India’s Coal and Edible Oil Trade Vision: Navigating Challenges, Fostering Growth

India’s role in the global trade arena presents a unique juxtaposition of economic opportunities and self-reliance challenges. In this intricate fabric of international commerce, India grapples with the complex dynamics of coal and edible oil trade. While it boasts abundant resources, it simultaneously faces persistent import trends. This article explores the significance of coal and edible oil in India’s trade landscape and the strategies employed to balance dependency with growth.

Foundations of Trade

International trade hinges on the principle of comparative advantage, where countries leverage their technological strengths and natural resources for exports. However, India encounters a distinctive challenge. It not only imports commodities it naturally lacks, such as crude oil and gold, but also imports items abundant domestically, like coal, and those with the potential for self-sufficiency, like edible oil. Coal and edible oil together constitute a significant portion of India’s merchandise imports, making up 36% of the total basket valued at $714 billion.

The Indian Commodity Challenge

India, despite being the world’s second-largest coal producer and possessing the fifth-largest coal reserves, imports a substantial 254 million tonnes of coal in FY23. This is primarily due to the need for low-ash content coal for thermal power and steel production, while domestic coal contains higher ash content. With increasing power demand and steel production projections, coal imports are set to rise in FY24.

Edible Oil Dependency

India’s large population and lower per capita income intensify the demand for affordable edible oil. Approximately 55-60% of this demand is met through imports. Palm oil constitutes the majority of edible oil imports, followed by soybean and sunflower oil. However, challenges in oil palm cultivation and processing hinder self-sufficiency. The cultivation area for oil palm is limited, and processing mills are hesitant to set up without substantial cultivation nearby.

Policy Strategies

To tackle the commodity pressure from coal and edible oil, the government has implemented growth strategies. For coal, the approach includes increasing production, efficient allocation, and domestic coal utilization. Initiatives like coal mine auctions and commercial coal mining have boosted coal production. Programs like SHAKTI and Mission Coking Coal aim to meet power demand and reduce import dependence, while additional coal washeries are set to lower ash content.

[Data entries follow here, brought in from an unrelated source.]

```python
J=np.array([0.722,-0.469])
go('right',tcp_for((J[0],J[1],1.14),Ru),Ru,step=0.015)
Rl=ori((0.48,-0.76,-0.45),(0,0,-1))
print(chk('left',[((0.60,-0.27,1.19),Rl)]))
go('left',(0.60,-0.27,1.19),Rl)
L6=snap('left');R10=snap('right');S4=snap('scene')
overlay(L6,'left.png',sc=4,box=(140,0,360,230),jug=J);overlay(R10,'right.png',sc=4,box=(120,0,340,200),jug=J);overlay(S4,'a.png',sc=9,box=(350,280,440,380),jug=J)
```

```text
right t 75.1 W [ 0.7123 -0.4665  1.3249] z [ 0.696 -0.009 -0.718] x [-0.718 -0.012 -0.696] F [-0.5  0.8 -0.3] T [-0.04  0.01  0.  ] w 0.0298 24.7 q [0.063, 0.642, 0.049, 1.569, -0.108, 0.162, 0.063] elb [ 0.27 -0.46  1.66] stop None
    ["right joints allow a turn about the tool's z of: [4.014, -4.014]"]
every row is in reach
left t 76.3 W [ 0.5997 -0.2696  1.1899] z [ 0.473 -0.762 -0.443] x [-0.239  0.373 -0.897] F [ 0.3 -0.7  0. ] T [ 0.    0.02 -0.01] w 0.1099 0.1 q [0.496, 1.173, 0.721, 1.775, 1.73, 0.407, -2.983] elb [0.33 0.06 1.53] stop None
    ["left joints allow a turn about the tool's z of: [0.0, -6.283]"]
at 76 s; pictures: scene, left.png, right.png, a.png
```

For edible oil, the National Mission on Edible Oils – Oil Palm (NMEO-OP) is committed to expanding cultivation areas and boosting palm oil production through price assurance and input assistance for farmers. The plan also involves the establishment of new oil palm mills, especially in regions like Arunachal Pradesh and the Andaman and Nicobar Islands.

Managing Commodity Pressure

These strategies align with comparative advantage and aim to harness the potential of abundant resources and favorable conditions. They complement primary policy actions by establishing coal washeries, prioritizing power plant allocation, and enhancing rail networks for coal transportation. Input incentives to oil palm farmers supplement NMEO-OP’s efforts.